Funds flowed into Dow and small-cap stocks while large tech shares experienced declines

    by VT Markets
    /
    Jul 2, 2025

    Today, the market saw a shift away from large/mega-cap tech stocks due to unexpected data from JOLT job openings and the anticipation of no rate cut in July. The day affected recent tech gainers, with Nvidia falling 2.69%, Broadcom 3.82%, AMD 3.71%, and Meta 2.42%.

    Conversely, Dow stocks performed well with 15 companies experiencing rises of 1.25% or more. UnitedHealth increased 4.38%, Amgen went up by 4.11%, and Sherwin-Williams climbed 3.73%. Merck & Co followed with a 3.25% increase and Nike rose 3.19%.

    Market Indices Performance

    The Dow industrial average closed higher by 400.29 points, a 0.91% increase, at 44495.06. In contrast, the S&P index saw a decline of 6.90 points, or 0.11%, settling at 6198.05. The NASDAQ index decreased by 166.84 points, 0.82%, closing at 20202.89. However, the Russell 2000 saw an increase of 20.43 points, a rise of 0.94%, reaching 2195.46.

    Overall, the day was marked by market rotation, indicating economic growth. However, it saw a sell-off of tech stocks and an end to record closes in the S&P and Nasdaq.

    What we’ve witnessed today is a snapback in market focus, driven largely by firmer labour market data and fading expectations of looser monetary policy in the near term. The decline in job openings, though not steep enough to flag obvious distress, has underlined a labour market that remains too tight to justify easing moves by the Federal Reserve in July. Traders who had positioned themselves around rate-sensitive growth stocks found themselves on the wrong side of the reversal.


    Large-cap tech names, which have powered recent all-time highs, came under immediate pressure as rate-sensitive valuations started to compress. The dip in shares of Nvidia, AMD, Broadcom, and others wasn’t broad contagion—it was targeted and rational, stemming from a reduced appetite for premium multiples without the fuel of expected rate support.

    At the same time, capital rotated briskly into traditional sectors, particularly those seen as more resilient in a higher-for-longer interest rate scenario. When rotations like this happen, they often carry more weight than a simple bounce. We’re looking at reallocations based on revised earnings projections and defensive positioning rather than low-conviction dip-buying. The spikes in names like UnitedHealth and Merck aren’t just a coincidence—these are defensive stocks with stable cash flows, typically favoured when inflation persists and borrowing costs edge higher.

    Trends And Observations

    UnitedHealth’s rise is especially telling. The magnitude of the move suggests institutional demand rather than just retail flow chasing momentum. Traders should observe the widening gulf between tech and healthcare in terms of implied volatility and options premiums. It’s not just the equities moving—derivatives demand is tilting accordingly, pricing in a more volatile near-term future for risk-on names while defensive sectors tighten around narrower expected ranges.

    A reset on rate cut hopes also tends to boost the dollar, pulling liquidity from certain corners of the equity market. We can already see early signs of pressure building on high-beta assets. As the Dow climbs while the Nasdaq contracts, options traders should be wary of the implied correlation rolling over. Strategy-wise, it’s no longer about chasing broad market moves. The spread between sectors is the trade. Pick a side, hedge it dynamically, and avoid the temptation to overextend exposure to tech rebounds without confirmation.

    Look at how the Russell 2000 gained almost a full percent—this isn’t just a sympathy trade. It implies that investors are beginning to believe in the strength of domestic growth away from the mega-cap bottlenecks. That brings small- and mid-cap volatility products back into play with more edge.
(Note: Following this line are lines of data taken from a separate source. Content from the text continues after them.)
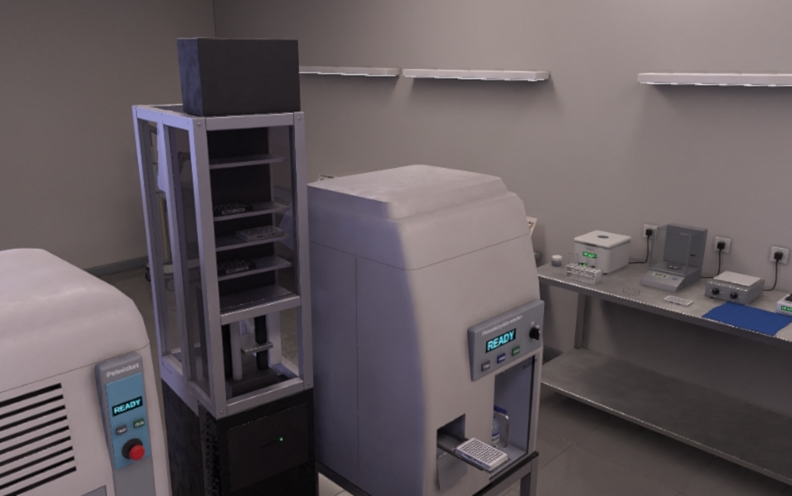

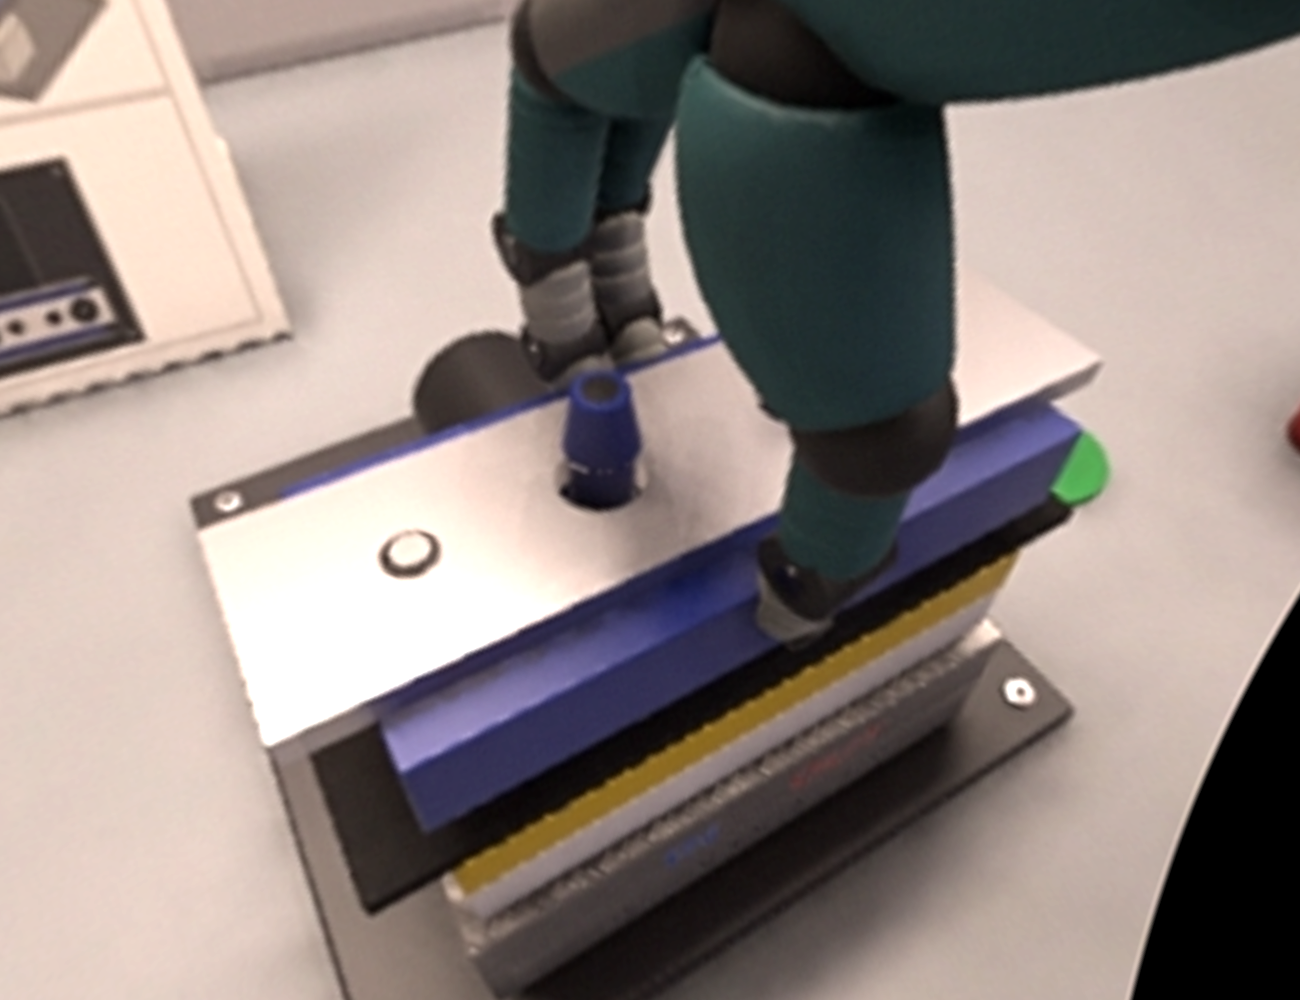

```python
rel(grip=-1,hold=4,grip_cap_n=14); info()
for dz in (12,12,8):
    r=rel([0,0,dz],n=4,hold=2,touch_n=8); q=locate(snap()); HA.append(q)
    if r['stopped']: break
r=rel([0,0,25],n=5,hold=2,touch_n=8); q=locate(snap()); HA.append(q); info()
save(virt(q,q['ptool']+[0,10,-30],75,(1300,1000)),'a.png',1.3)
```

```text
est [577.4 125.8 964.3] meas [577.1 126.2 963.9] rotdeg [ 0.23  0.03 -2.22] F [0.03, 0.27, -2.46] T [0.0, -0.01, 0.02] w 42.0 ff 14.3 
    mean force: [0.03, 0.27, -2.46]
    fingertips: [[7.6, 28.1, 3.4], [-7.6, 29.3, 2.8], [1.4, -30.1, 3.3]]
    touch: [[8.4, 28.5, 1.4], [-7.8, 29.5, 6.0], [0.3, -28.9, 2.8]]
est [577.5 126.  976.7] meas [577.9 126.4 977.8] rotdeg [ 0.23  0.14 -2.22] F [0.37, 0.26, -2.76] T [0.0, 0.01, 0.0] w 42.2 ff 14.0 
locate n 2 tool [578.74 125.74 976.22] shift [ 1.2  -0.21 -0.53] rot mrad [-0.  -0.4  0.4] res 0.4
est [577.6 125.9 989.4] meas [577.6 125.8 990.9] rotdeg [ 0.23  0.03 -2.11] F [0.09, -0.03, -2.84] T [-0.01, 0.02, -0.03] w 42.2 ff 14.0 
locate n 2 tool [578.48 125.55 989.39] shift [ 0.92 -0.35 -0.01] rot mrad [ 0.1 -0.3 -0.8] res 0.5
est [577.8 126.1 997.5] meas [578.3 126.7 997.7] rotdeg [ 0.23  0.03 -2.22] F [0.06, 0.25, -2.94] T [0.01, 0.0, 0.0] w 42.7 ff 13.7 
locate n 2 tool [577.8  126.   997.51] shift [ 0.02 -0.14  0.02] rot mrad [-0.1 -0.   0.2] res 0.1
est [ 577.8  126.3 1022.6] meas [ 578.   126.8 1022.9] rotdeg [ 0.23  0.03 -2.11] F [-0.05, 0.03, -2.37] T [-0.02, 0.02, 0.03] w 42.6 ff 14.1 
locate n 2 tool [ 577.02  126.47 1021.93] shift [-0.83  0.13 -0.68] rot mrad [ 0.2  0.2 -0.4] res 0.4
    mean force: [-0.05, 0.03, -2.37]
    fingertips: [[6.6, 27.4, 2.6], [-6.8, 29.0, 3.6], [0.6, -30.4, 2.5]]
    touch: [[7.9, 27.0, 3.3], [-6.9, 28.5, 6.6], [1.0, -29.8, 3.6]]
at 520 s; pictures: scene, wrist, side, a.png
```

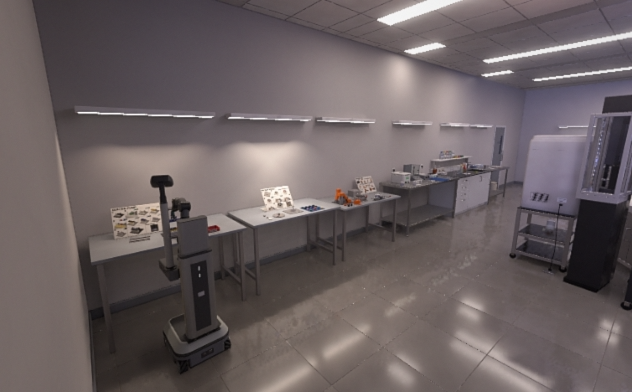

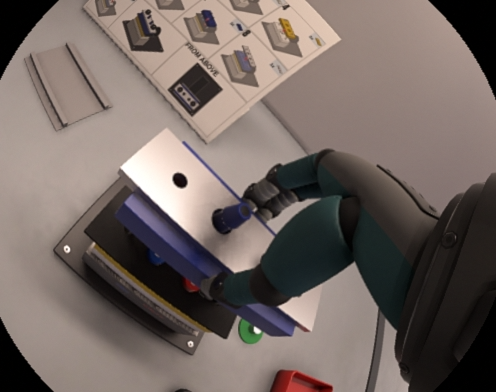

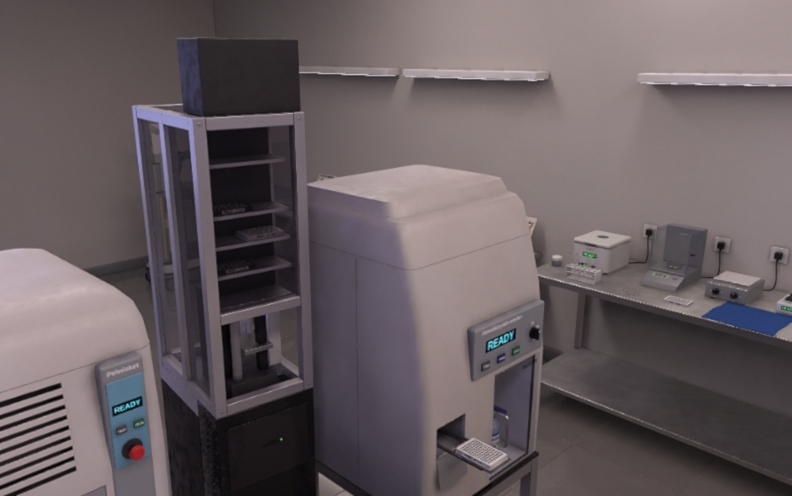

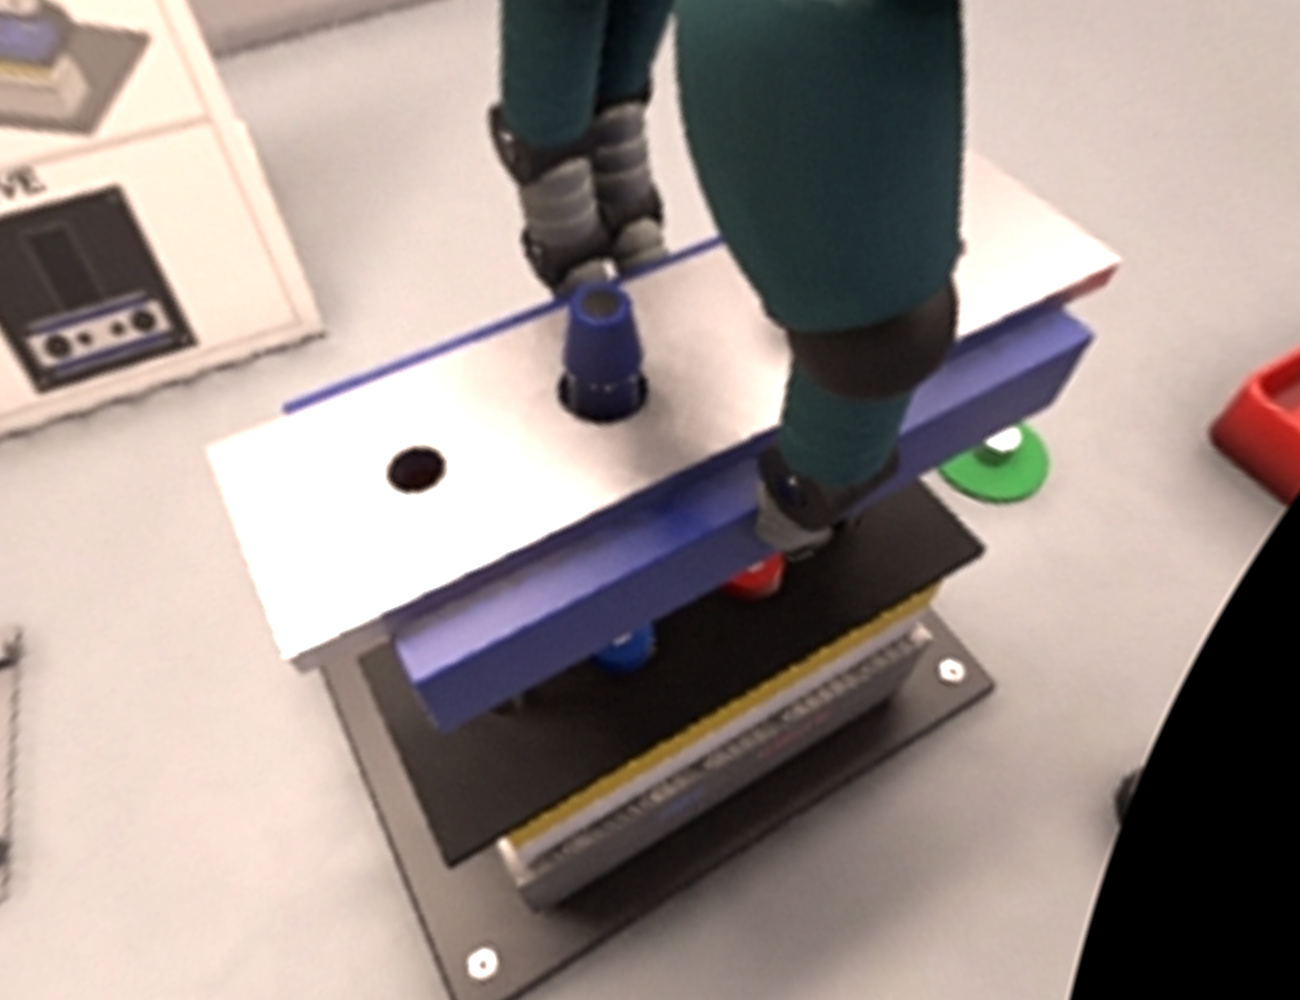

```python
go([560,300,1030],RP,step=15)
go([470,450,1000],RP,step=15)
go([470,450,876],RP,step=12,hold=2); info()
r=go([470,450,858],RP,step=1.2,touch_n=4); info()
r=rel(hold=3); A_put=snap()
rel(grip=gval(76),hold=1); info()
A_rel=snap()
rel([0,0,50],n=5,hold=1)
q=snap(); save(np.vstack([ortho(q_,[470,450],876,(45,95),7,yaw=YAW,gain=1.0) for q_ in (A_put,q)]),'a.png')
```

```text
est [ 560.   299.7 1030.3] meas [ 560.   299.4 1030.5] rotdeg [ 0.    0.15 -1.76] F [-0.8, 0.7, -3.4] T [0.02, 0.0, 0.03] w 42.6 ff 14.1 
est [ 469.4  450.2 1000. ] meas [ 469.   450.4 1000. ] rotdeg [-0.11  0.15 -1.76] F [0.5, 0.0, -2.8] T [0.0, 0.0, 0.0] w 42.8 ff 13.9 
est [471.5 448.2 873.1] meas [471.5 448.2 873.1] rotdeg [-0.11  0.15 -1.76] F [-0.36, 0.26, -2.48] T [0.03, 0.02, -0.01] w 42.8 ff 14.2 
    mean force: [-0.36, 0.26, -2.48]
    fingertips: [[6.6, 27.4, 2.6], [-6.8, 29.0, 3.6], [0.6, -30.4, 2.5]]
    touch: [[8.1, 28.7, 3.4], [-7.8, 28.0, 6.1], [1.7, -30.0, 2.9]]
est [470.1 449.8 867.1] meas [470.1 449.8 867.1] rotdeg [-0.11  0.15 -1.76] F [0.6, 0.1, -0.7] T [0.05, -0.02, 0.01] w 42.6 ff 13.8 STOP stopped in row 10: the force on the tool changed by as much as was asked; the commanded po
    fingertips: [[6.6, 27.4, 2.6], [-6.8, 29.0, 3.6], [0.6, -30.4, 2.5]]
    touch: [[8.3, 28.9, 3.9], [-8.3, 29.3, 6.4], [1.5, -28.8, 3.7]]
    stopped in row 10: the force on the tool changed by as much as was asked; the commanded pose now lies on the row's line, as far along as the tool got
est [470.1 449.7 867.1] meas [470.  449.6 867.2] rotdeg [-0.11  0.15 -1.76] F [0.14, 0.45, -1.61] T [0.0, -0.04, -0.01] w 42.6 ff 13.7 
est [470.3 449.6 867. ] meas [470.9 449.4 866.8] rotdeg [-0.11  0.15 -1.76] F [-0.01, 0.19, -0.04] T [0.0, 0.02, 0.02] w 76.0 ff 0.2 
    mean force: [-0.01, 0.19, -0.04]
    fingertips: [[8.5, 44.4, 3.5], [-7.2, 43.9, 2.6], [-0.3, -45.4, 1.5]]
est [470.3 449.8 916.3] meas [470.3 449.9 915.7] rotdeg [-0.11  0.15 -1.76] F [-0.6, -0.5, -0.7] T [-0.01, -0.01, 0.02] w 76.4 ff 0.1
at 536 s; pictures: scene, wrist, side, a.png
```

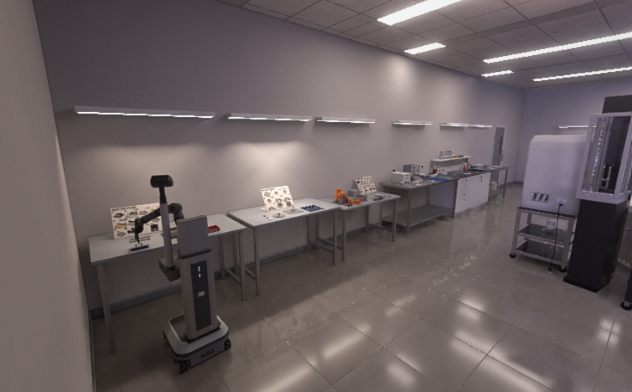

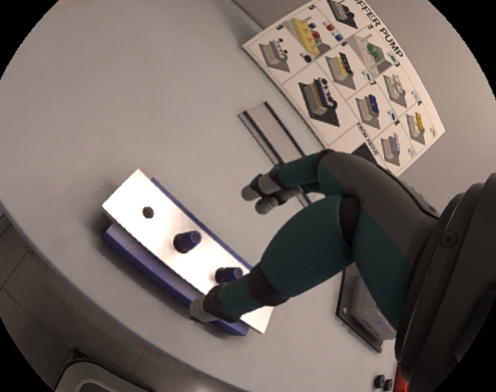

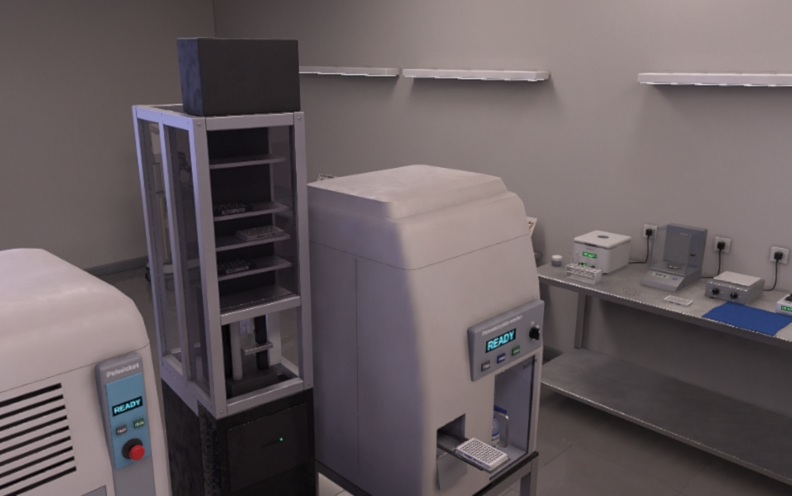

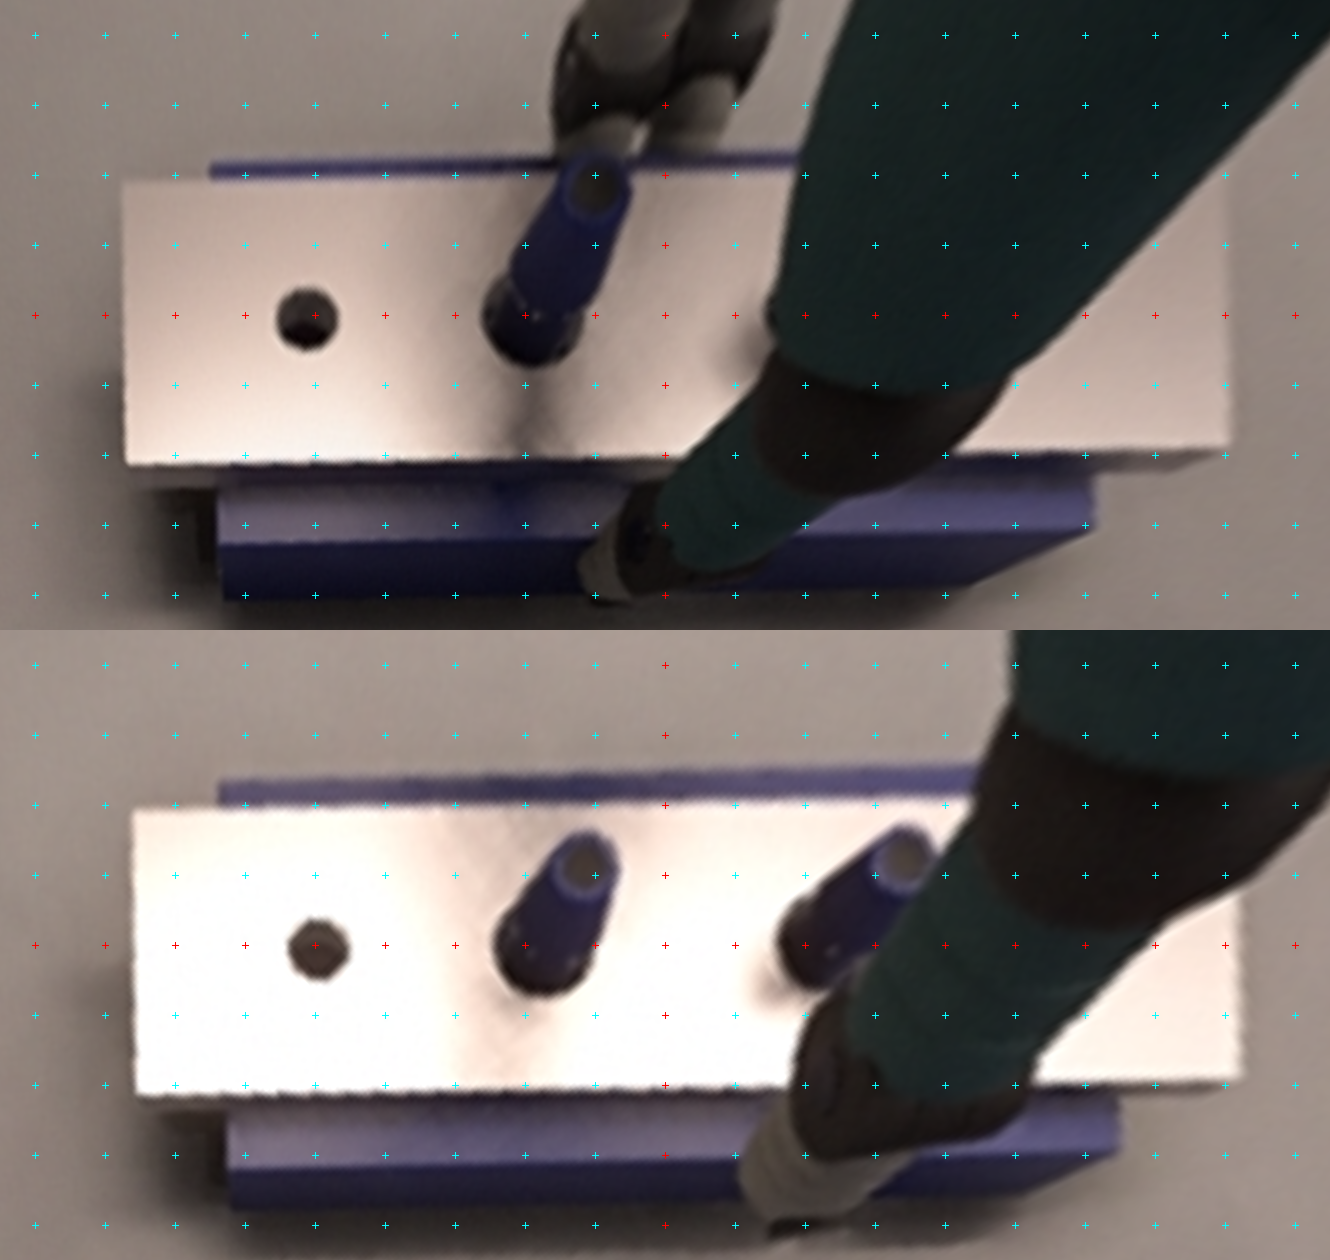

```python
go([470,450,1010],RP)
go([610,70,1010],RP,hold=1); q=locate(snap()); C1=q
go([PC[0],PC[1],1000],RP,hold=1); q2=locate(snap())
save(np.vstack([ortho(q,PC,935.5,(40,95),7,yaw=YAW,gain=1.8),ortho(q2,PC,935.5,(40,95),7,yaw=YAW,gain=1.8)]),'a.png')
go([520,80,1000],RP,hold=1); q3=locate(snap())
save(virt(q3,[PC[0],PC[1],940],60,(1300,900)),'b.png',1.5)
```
Volatility skew in Russell-based derivatives is offering better-priced upside plays than in recent months.

    Pricing in the options market has shifted over the last three sessions. Implied volatility on tech names is rising but not yet spiking, suggesting traders are waiting for more data before lifting protection costs. Meanwhile, realised volatility is beginning to diverge from implied in defensive sectors, which could present better premium-selling opportunities.

    With S&P and Nasdaq unable to hold their record levels, conditions for mean-reversion trades are beginning to develop. This isn’t about catching falling knives. It’s about applying delta-neutral structures to names that have overshot on momentum and are now seeing valuations reassessed under different economic assumptions.

    We should stay simultaneously nimble and selective in our exposures. For now, there’s more edge in relative value trades than broad directional bets. Index dispersion is broadening. There’s no need to force trades in overheated areas if macro forces continue to funnel capital into overlooked but stable instruments. Keep an eye on volumes behind sector ETFs—more often than not, they’ll point where institutional conviction is building.